Napolitano exhibits pronounced difficulty handling the anti-Semitic language that Kertzer found in two documents drawn up in 1943 by Dell’Acqua and Tacchi Venturi. Both priests were among the principals in the discussion over whether the pope should protest the continuing murder of Italy’s Jews. Napolitano downplays the significance of the way these documents were buried by suggesting that the four Jesuit editors of the ADSS were stymied by the “archival chaos” supposedly prevailing when they began their work in 1965. But there’s no record of any such chaos at the time, and all the editors were intimately familiar with the Vatican Archives. Tacchi Venturi’s note is even mentioned and some of its lines transcribed in the documents that the editors elected to publish (ADSS 9:611). Dell’Acqua’s memo is also briefly cited. That is clear evidence that the editors knew of the documents. However, the brief lines the editors transcribed and published are—and this is Kertzer’s point—the least ideologically compromised. By only publishing those selections, the editors appear to have actually reversed the meaning of Tacchi Venturi’s memo and concealed the deeply prejudiced language that was still being deployed, even amid Jewish agony.

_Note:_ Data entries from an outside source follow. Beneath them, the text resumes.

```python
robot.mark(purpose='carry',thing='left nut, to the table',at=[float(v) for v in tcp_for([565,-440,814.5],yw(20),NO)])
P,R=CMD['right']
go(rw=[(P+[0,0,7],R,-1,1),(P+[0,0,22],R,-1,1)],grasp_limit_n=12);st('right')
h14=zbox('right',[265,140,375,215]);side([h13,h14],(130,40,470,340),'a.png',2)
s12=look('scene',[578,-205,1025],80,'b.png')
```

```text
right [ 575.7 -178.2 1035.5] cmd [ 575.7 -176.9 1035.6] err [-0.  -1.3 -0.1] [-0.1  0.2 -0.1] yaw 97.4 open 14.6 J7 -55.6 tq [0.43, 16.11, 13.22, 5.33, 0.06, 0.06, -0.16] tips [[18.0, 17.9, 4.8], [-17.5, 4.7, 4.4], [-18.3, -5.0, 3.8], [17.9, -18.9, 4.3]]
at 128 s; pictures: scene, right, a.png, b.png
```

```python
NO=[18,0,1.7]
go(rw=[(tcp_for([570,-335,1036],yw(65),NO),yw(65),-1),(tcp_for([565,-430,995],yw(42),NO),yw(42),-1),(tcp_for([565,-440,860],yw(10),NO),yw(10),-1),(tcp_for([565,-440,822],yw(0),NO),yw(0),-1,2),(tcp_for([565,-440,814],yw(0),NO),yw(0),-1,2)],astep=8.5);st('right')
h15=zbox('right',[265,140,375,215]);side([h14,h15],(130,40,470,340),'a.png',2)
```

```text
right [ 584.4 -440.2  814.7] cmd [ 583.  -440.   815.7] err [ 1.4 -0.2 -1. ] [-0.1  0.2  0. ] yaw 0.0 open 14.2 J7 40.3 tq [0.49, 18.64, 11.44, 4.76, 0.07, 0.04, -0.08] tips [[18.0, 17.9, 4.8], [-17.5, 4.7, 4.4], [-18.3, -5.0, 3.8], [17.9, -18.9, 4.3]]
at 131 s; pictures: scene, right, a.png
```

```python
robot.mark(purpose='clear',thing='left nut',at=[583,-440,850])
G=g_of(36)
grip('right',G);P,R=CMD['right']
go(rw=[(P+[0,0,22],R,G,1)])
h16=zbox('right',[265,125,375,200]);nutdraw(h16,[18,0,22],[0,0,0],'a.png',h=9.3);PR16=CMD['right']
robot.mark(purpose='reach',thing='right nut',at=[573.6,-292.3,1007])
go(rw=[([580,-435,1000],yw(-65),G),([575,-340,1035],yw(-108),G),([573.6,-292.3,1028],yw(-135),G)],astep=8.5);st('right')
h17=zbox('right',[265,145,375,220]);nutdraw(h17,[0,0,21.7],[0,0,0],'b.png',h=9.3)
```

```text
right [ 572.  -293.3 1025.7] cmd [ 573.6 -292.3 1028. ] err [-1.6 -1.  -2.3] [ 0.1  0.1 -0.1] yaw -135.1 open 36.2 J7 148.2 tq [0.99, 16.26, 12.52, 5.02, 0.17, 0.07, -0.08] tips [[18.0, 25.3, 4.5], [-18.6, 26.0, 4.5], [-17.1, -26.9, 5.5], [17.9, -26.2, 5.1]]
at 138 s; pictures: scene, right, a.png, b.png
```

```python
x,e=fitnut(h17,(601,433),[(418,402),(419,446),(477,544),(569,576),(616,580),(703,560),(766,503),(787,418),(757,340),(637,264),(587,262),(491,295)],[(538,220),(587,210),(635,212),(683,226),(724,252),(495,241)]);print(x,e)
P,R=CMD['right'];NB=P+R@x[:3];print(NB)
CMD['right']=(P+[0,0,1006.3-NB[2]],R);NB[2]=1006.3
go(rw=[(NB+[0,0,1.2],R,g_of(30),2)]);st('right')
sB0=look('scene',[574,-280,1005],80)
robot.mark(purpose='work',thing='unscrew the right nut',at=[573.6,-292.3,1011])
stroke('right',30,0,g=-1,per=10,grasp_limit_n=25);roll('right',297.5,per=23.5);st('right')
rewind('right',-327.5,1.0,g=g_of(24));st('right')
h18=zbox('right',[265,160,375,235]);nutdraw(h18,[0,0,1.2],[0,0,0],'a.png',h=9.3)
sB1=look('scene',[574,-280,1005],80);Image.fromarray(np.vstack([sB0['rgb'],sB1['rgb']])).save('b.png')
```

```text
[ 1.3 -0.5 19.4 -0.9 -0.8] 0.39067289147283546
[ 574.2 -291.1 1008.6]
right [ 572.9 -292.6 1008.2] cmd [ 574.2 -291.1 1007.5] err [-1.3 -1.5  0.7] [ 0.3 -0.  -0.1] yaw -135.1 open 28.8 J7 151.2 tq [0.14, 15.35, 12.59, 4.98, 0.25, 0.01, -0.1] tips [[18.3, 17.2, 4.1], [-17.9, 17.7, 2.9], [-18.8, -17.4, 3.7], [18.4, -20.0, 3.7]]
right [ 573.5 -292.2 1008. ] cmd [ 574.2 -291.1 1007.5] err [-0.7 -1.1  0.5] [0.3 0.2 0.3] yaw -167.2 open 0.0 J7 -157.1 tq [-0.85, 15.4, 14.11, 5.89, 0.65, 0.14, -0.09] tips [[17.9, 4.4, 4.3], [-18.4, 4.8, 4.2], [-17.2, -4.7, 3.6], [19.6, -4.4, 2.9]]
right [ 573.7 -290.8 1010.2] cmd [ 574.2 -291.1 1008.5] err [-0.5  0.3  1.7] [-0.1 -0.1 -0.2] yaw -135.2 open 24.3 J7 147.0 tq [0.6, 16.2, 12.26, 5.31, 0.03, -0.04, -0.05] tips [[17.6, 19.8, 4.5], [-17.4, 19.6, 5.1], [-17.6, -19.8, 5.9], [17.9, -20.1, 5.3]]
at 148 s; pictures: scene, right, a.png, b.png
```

Another way that Napolitano minimizes the importance of these documents is by suggesting that they never reached the hands of Pius XII, though he offers no evidence of that. Surely it is significant that his most trusted advisors—Msgr. Tardini, Maglione, Dell’Acqua, and Tacchi Venturi were all involved—had written, annotated, or read these documents. It seems highly unlikely, given the importance of the subject and Pius XII’s hands-on habits, that he would not have read the documents. Not to be detained by such matters, Napolitano goes on to argue that Pope John XXIII and Giovanni Montini (later Paul VI) would never have elevated Dell’Acqua to such episcopal dignity had he been an anti-Semite. Surely, though, it is not at all hard to imagine, given the tenacity of the teaching of contempt at the Vatican, either that Montini or a prelate he appointed shared a prejudice against Jews. But there’s not even a need to imagine: in his Atlantic article, Kertzer published a document signed by Montini in 1953, at the conclusion of the Finaly affair, that clearly suggests the future pope was infected with traditional anti-Semitic views.